GSA Annual Meeting in Seattle, Washington, USA - 2017

Paper No. 346-12
Presentation Time: 4:30 PM

THE EVOLVING REDOX LANDSCAPE OF THE NANHUA BASIN ACROSS THE NEOPROTEROZOIC/CAMBRIAN TRANSITION


DIAMOND, Charles Wilson, Department of Earth Sciences, University of California, Riverside, Riverside, CA 92521, ZHANG, Feifei, School of Earth and Space Exploration, Arizona State University, Tempe, AZ 85287, CHEN, Yan, State Key Laboratory of Biogeology and Environmental Geology, China University of Geosciences (Wuhan), Wuhan, 430074, China and LYONS, Timothy W., Earth Sciences, University of California, Riverside, Riverside, CA 92521-0423, cdiam001@ucr.edu

The South China Craton has played a critical role in refining our understanding of the co-evolution of life and surface environments in the Late Neoproterozoic and Early Paleozoic. From fossils of early metazoan embryos to the many examples of exceptional preservation throughout the Cambrian Explosion, South China holds an outstanding record of animal evolution across this critical transition. Similarly, rocks preserved in South China hold key insights into the changing ocean chemistry that accompanied this extraordinary time. Work form Sahoo and others (2016, Geobiology) used redox sensitive metal enrichments in the Ediacaran Doushantuo Formation to demonstrate that the redox state of Late Neoproterozoic oceans was highly dynamic, rather than stably oxygenated or anoxic as had been suggested previously.

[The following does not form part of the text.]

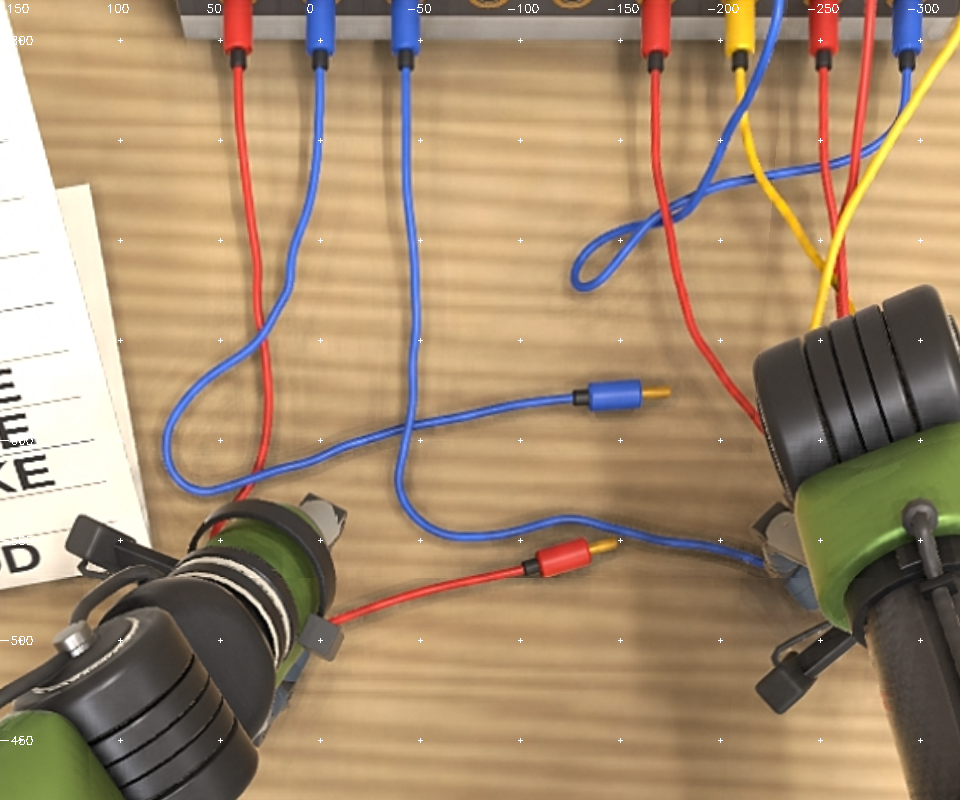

To address how basinal water chemistry continued to evolve into the Phanerozoic, we have investigated the Ediacaran/Cambrian Liuchapo and Jiumenchong formations as captured by drill core from eastern Guizhou. The sampled interval contains an enigmatic, widespread horizon that is strongly enriched in Ni and Mo. We have taken a multi-proxy approach to investigate this layer and its implications for strata above and below (i.e., whether these extreme enrichments and the adjacent strata carry straightforward global-scale paleoceanographic information). Our Fe speciation data indicate that conditions were sulfidic throughout much of the studied interval. While trace metal concentrations are dramatically enriched in the Ni/Mo interval, their concentrations return to modest levels above it, where they are stable for ~10 m before decreasing along with indications of changing local redox. This trend suggests that the source of metals to the Ni/Mo layer did not persist after the deposition of the layer itself. Further, by the time this source was exhausted, the background reservoir of these metals was low, sufficient only to provide small enrichments. The essential implication is that deep ocean anoxia and euxinia, as for the Proterozoic, were regular, if not dominant, features of the Cambrian world. As such, fundamental changes in global marine redox were not found in association with the explosion of Cambrian animal life.